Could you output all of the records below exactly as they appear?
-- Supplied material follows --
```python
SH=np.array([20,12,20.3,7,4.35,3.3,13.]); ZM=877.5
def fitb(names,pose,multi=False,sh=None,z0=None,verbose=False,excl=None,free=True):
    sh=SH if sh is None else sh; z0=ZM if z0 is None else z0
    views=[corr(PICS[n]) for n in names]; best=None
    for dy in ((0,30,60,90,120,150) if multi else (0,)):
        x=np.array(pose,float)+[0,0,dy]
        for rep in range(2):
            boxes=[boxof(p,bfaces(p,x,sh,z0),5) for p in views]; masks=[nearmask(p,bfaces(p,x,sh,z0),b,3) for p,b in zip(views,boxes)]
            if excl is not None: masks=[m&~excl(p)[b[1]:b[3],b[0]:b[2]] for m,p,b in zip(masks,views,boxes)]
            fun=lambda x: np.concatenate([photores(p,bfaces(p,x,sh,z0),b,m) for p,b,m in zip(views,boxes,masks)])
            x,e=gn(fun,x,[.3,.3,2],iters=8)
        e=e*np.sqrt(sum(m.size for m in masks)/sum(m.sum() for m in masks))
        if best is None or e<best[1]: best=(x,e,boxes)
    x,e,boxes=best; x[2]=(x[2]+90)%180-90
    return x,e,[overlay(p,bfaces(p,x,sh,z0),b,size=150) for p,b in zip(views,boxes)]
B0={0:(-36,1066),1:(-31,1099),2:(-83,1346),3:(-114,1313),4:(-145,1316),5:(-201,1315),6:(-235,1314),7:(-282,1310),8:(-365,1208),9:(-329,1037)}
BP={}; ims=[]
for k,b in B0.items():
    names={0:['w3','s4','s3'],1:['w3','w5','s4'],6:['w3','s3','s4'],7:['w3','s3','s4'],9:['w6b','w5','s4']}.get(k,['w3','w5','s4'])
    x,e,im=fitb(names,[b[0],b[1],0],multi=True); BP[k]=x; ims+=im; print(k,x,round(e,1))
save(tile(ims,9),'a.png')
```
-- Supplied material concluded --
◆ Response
```python
SH=np.array([20,12,20.3,7,4.35,3.3,13.]); ZM=877.5
def fitb(names,pose,multi=False,sh=None,z0=None,verbose=False,excl=None,free=True):
    sh=SH if sh is None else sh; z0=ZM if z0 is None else z0
    views=[corr(PICS[n]) for n in names]; best=None
    for dy in ((0,30,60,90,120,150) if multi else (0,)):
        x=np.array(pose,float)+[0,0,dy]
        for rep in range(2):
            boxes=[boxof(p,bfaces(p,x,sh,z0),5) for p in views]; masks=[nearmask(p,bfaces(p,x,sh,z0),b,3) for p,b in zip(views,boxes)]
            if excl is not None: masks=[m&~excl(p)[b[1]:b[3],b[0]:b[2]] for m,p,b in zip(masks,views,boxes)]
            fun=lambda x: np.concatenate([photores(p,bfaces(p,x,sh,z0),b,m) for p,b,m in zip(views,boxes,masks)])
            x,e=gn(fun,x,[.3,.3,2],iters=8)
        e=e*np.sqrt(sum(m.size for m in masks)/sum(m.sum() for m in masks))
        if best is None or e<best[1]: best=(x,e,boxes)
    x,e,boxes=best; x[2]=(x[2]+90)%180-90
    return x,e,[overlay(p,bfaces(p,x,sh,z0),b,size=150) for p,b in zip(views,boxes)]
B0={0:(-36,1066),1:(-31,1099),2:(-83,1346),3:(-114,1313),4:(-145,1316),5:(-201,1315),6:(-235,1314),7:(-282,1310),8:(-365,1208),9:(-329,1037)}
BP={}; ims=[]
for k,b in B0.items():
    names={0:['w3','s4','s3'],1:['w3','w5','s4'],6:['w3','s3','s4'],7:['w3','s3','s4'],9:['w6b','w5','s4']}.get(k,['w3','w5','s4'])
    x,e,im=fitb(names,[b[0],b[1],0],multi=True); BP[k]=x; ims+=im; print(k,x,round(e,1))
save(tile(ims,9),'a.png')
```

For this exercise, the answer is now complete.